Isaac rolled his eyes, how ironic it was that his digital assistant had enough intelligence for sass, but not enough to spend his allotments for him?

Isaac was picking his way through a bustling street, everyone with something to do and somewhere to go. Mostly people were wearing the same fashionable clothes and running a fashionable amount of biofeedback to keep them fashionably smiling. Usually Isaac would be just as immersed in his own fashions, rushing off to another store or another appointment. But today was different,  Isaac was trudging along with his furrowed brow and day old clothes. Today he was out of his element. 

What to do next?

“You see? This is why I muted your feed, I knew you were going to be like this. We just won the fucking lottery Kari, how’s about a little cheer?” Isaac subvocalized.

Kari piped a cheesy midi tune through Isaac’s auditory nerve, “Hooray, hooray for Isaac” chanted Kari, her words dripping with sarcasm before she abruptly halted the tune “Are we happy now?”

“Ok, I get it” Isaac replied.

On one level Isaac found Kari’s constant sarcasm eternally agravating, but deeper down he must appreciate her counterpoint otherwise the self-correcting algorithms underpinning her personality would have muted her sarcasm somewhat. Kari’s personality mostly boiled down to a reflection of elements of his own personality. The assistant that knows you better than you know yourself, or so the company that sold Kari claimed. 

While Kari might not be what some would consider strong artificial intelligence, she was certainly indispensible to Isaac.
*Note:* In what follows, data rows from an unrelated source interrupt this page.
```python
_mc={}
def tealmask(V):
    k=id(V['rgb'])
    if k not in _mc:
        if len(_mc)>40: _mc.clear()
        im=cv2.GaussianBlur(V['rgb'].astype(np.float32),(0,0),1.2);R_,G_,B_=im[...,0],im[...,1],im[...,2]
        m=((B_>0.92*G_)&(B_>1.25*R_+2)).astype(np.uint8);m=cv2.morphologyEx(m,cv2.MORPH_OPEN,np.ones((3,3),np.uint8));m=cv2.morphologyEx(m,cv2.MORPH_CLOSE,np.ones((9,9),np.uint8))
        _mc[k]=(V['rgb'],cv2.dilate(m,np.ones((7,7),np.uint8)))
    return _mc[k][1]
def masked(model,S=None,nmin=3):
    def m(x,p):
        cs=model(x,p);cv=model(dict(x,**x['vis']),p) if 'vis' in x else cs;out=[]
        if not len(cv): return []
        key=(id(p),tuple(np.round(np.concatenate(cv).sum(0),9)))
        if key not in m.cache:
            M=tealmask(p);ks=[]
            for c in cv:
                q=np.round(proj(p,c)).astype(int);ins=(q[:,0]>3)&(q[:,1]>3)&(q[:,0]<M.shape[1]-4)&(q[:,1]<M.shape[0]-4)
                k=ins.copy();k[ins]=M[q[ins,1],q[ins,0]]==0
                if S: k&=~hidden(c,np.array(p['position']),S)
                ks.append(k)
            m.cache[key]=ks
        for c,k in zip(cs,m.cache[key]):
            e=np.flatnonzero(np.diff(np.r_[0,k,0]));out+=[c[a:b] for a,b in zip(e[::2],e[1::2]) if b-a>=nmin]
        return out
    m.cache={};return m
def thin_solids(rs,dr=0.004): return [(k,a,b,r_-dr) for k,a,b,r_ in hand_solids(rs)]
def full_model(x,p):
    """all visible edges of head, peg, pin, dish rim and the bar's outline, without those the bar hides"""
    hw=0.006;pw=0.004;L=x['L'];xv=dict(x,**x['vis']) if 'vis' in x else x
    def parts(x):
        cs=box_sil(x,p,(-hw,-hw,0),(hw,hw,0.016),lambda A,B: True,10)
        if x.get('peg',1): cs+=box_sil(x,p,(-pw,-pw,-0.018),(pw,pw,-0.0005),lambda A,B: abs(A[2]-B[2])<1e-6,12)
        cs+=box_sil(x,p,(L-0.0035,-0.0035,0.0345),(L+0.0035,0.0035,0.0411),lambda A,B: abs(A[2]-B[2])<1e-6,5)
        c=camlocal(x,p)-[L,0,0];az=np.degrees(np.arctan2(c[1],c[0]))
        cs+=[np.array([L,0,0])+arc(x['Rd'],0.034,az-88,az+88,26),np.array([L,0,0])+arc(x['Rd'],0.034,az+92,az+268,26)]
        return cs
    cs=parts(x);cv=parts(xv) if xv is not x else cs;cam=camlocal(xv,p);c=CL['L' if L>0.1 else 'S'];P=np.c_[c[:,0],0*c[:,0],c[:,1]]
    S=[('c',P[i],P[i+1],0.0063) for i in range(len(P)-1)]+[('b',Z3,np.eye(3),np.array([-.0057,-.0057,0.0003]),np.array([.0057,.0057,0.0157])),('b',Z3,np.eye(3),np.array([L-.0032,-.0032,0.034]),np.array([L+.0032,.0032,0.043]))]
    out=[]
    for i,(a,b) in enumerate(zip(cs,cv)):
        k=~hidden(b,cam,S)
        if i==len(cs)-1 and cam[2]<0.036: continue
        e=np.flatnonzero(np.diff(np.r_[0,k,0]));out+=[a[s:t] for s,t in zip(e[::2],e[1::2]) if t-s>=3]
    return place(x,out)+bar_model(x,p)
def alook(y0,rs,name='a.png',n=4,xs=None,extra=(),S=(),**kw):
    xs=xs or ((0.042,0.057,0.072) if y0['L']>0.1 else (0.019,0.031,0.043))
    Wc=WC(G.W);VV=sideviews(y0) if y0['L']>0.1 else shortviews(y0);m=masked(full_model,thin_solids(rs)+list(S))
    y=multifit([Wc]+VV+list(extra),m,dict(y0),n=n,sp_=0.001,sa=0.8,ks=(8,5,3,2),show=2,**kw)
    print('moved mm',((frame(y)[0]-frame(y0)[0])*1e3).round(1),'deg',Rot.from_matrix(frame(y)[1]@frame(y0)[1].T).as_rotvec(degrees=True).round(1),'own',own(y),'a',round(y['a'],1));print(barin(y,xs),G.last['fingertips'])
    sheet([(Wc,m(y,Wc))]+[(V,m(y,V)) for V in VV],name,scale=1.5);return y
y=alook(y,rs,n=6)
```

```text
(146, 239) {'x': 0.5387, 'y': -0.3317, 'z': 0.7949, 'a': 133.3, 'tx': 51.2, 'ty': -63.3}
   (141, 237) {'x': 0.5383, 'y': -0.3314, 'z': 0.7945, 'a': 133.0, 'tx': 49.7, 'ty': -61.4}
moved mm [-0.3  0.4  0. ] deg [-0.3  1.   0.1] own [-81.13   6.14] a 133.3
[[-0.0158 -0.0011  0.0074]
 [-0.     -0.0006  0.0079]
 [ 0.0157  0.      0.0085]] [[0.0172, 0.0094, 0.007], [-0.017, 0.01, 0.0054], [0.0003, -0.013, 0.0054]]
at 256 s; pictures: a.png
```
With her computational expansion capabilities, she was able to access digital resources to accomplish whatever kinds of computational tasks he might assign to her.  Kari could offer advice, negotiate a contract for him, or digest his email and explain it to him.
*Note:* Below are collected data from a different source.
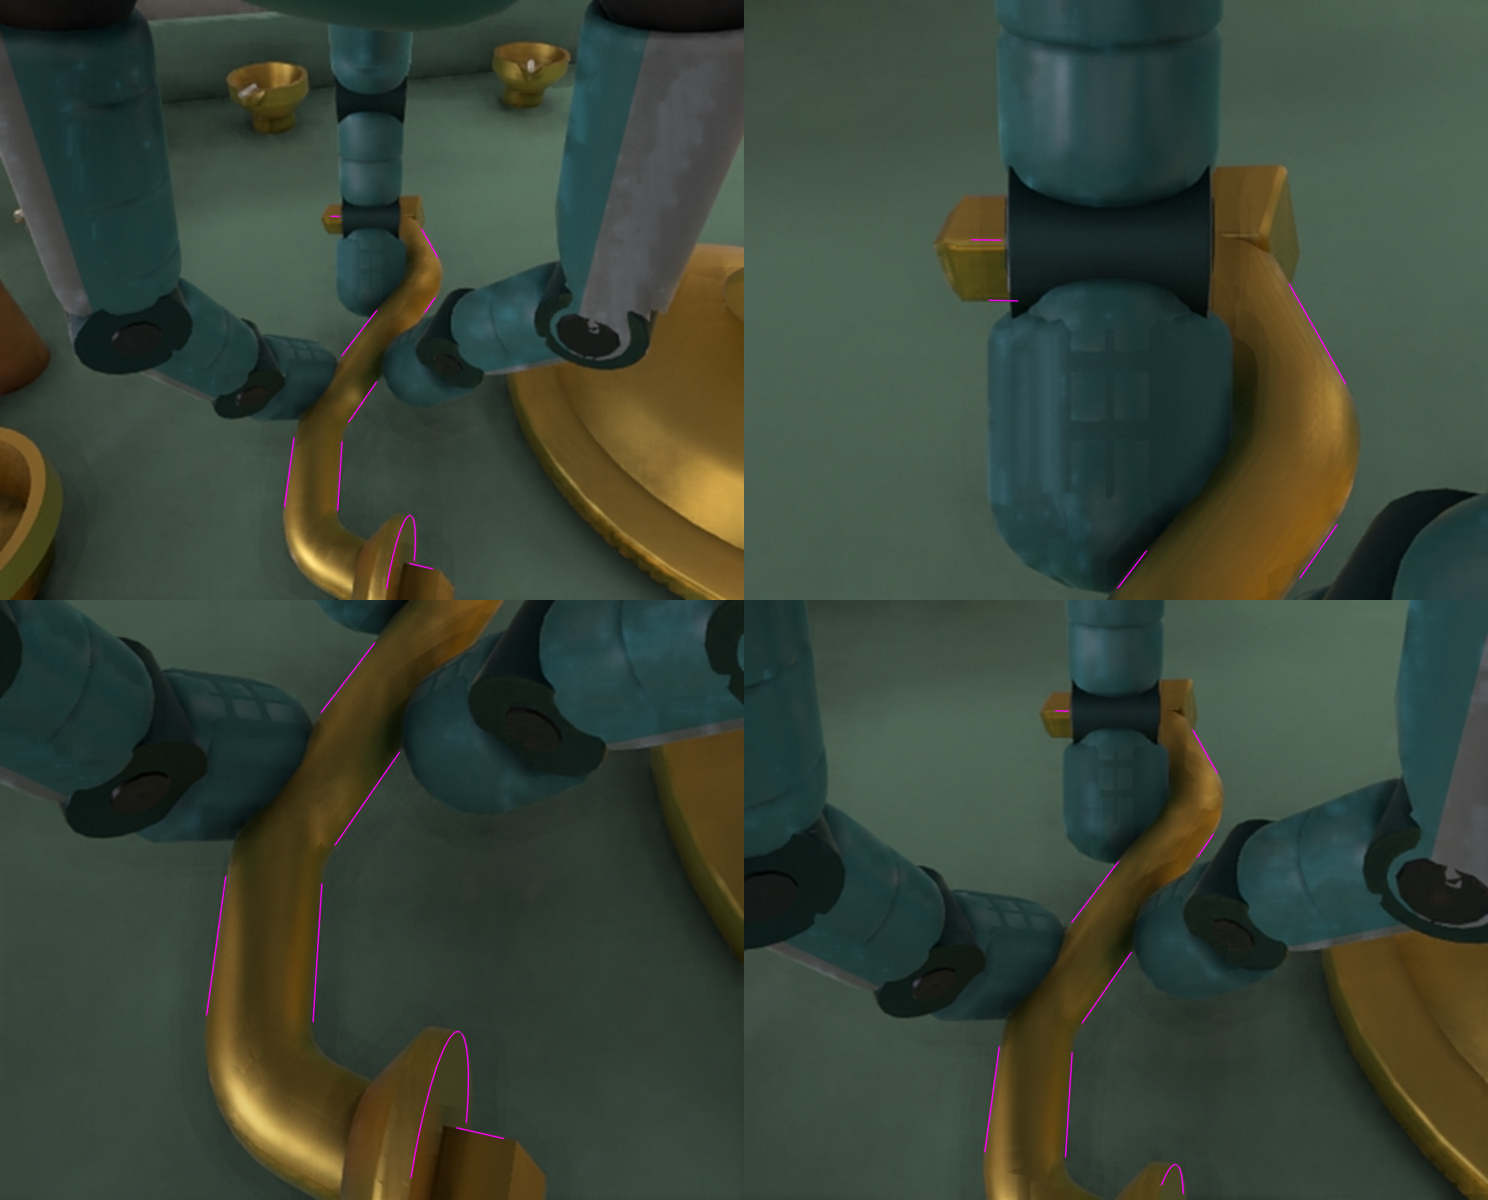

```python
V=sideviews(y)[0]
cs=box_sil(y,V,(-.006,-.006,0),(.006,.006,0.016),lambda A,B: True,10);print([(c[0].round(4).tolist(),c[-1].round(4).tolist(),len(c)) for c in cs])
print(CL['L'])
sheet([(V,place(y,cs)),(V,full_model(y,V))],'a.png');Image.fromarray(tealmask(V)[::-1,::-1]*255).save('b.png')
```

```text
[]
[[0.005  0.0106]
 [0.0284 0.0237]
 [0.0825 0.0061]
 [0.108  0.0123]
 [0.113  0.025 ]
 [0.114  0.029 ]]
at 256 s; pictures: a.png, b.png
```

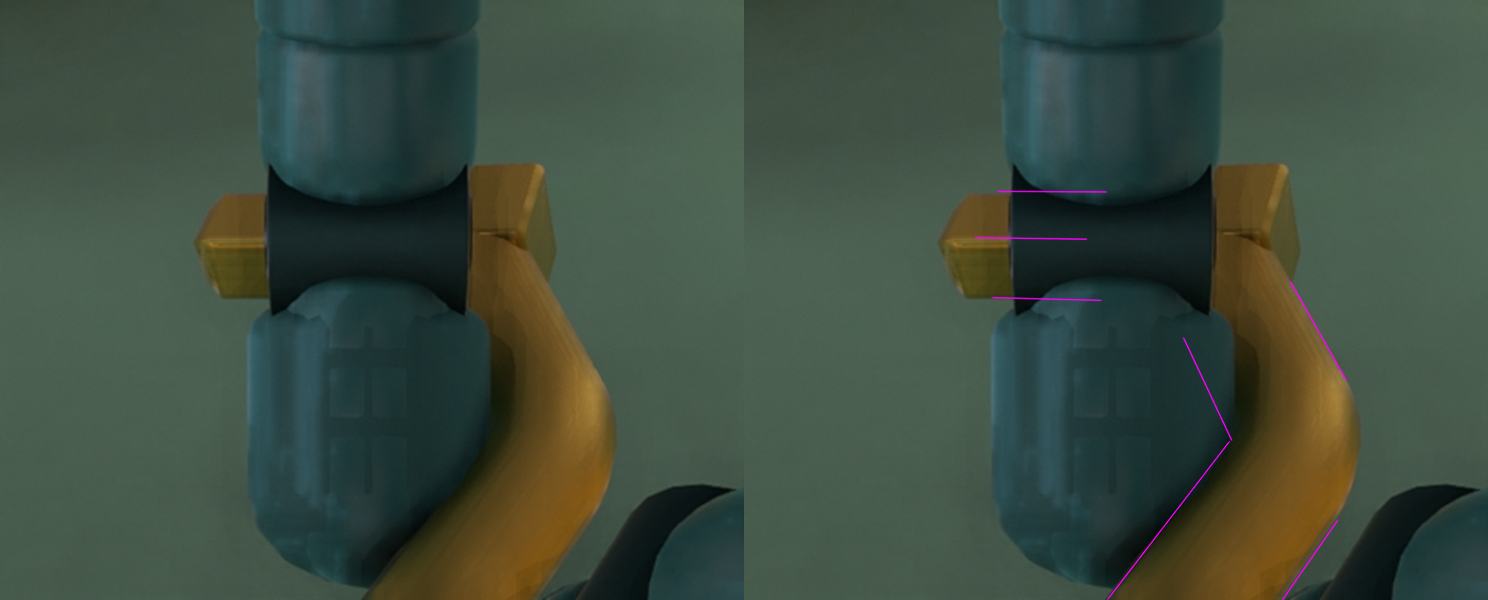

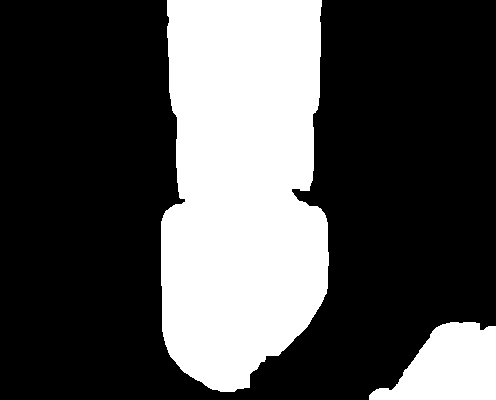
“What exactly do we need to deal with?” asked Isaac narrowly missing a collision with a man dressed in furry one piece suit.
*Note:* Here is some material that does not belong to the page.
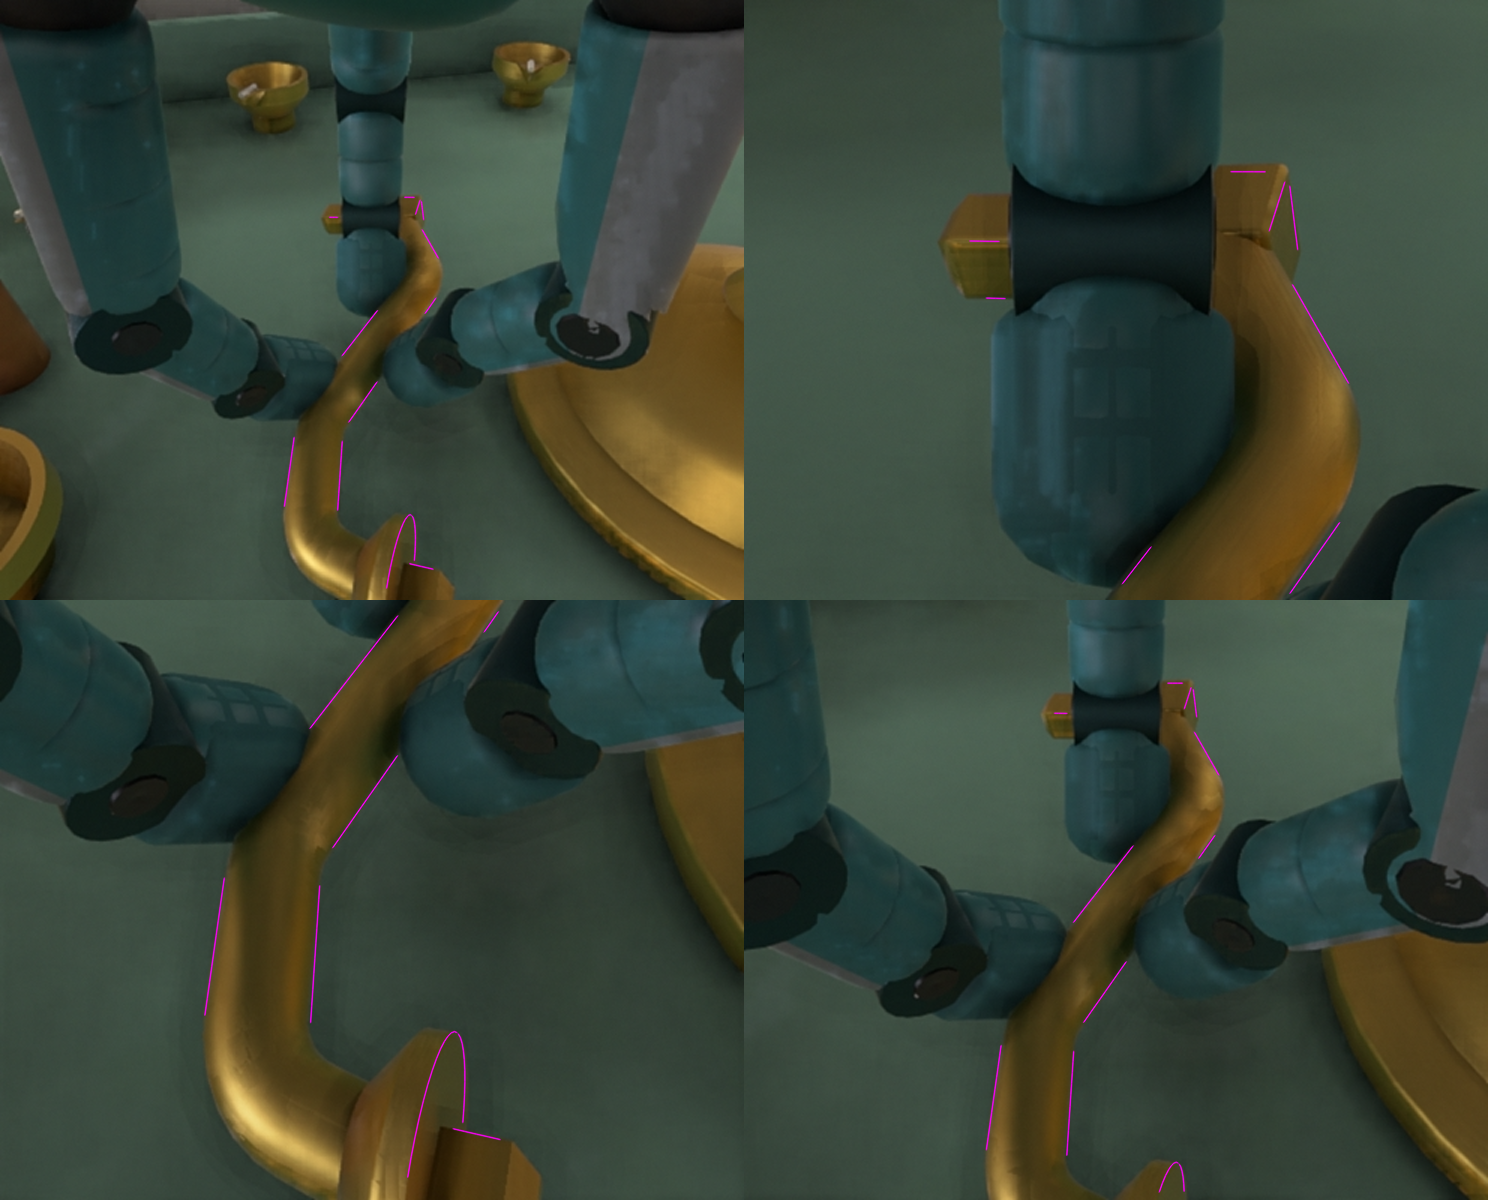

“Well first of all, we need to authorize dispersion of your funds into various entities for safekeeping. There is a hard time limit on the intelligence provided by the transfer insurance company. In the next few hours the funds will become dead information, and will will begin to diminish, they could also be open to attack. 

“Attack?” exclaimed Isaac incredulously.

“You have a significant amount of wealth now Isaac, you could easily become the target of a malicious entity” Kari said dryly, “you need to think about purchasing a citizenship in one or more computational trusts. I have already solicited several offers from interested firms, and here they are.”

Isaac finds himself staring at a numbers and symbols scrolling along at the bottom of his vision and trying his best to remember what the hell a computational trust was.

“Remind me why I want to put my money into a computational trust” said Isaac, stepping thoughtlessly out into traffic. 

It was a good thing that he was distracted by his conversation, he usually couldn’t help a slightly nauseous feeling whenever he stepped out into the busy traffic of automated cars. In his mind, he knew that it was perfectly safe to just go ahead and cross the street, but he had never been able to shake the programming of his youth. The speed and routes of automated vehicles would be subtly altered in an elegant computational dance to create a safe bubble around him as he crossed. Still he just couldn’t help always looking both ways – another useless artifact from a disorganized age.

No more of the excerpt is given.